From ancient times to present day, Hawaiians have been inventing things that influence more than just life on the Islands. Pineapple peelers, surfboards and even a “jet lag forecaster” were all developed in the state, and you’ll have fun discovering how these big ideas came to fruition.
In the early 1900s, Henry Ginaca left his job as a mechanical draftsman in San Francisco to work at Honolulu Iron Works. It wasn’t long before businessman James D. Dole hired him to create an automated machine to prepare pineapples for canning. Up until then, pineapples were peeled and sliced by hand, which was a laborious, inefficient process.
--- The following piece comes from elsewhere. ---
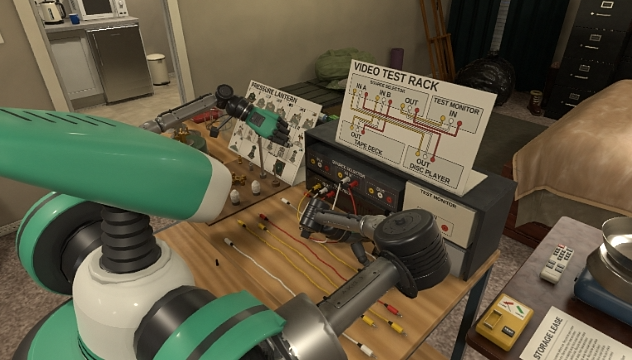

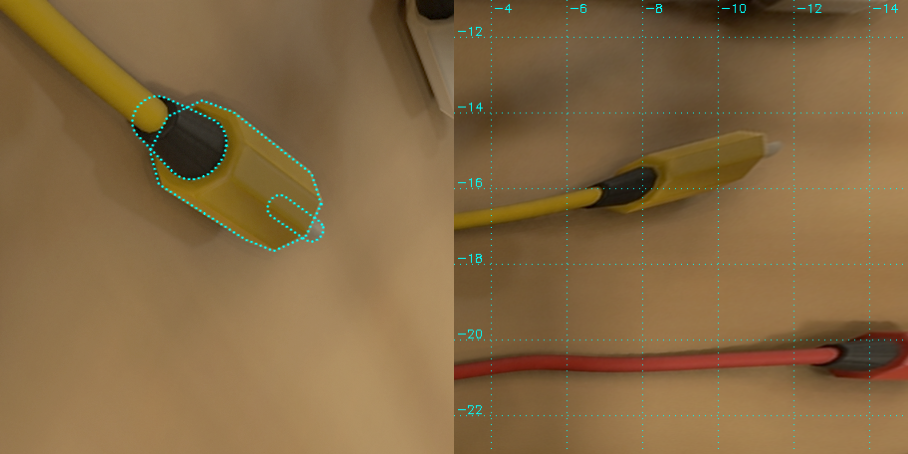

The “Ginaca machine” was ready in a year, able to precisely cut and trim at a rate of 50 pineapples per minute. The invention tripled Dole’s production capabilities and helped expand Hawaii’s agriculture industry. Variations of Ginaca’s machine are still used today. Learn more at http://files.asme.org/asmeorg/communities/history/landmarks/5557.pdf, and by taking a tour of Oahu’s Dole Plantation where over a million visitors stop by each year. More information about “Hawaii’s Complete Pineapple Experience” can be found at www.dole-plantation.com.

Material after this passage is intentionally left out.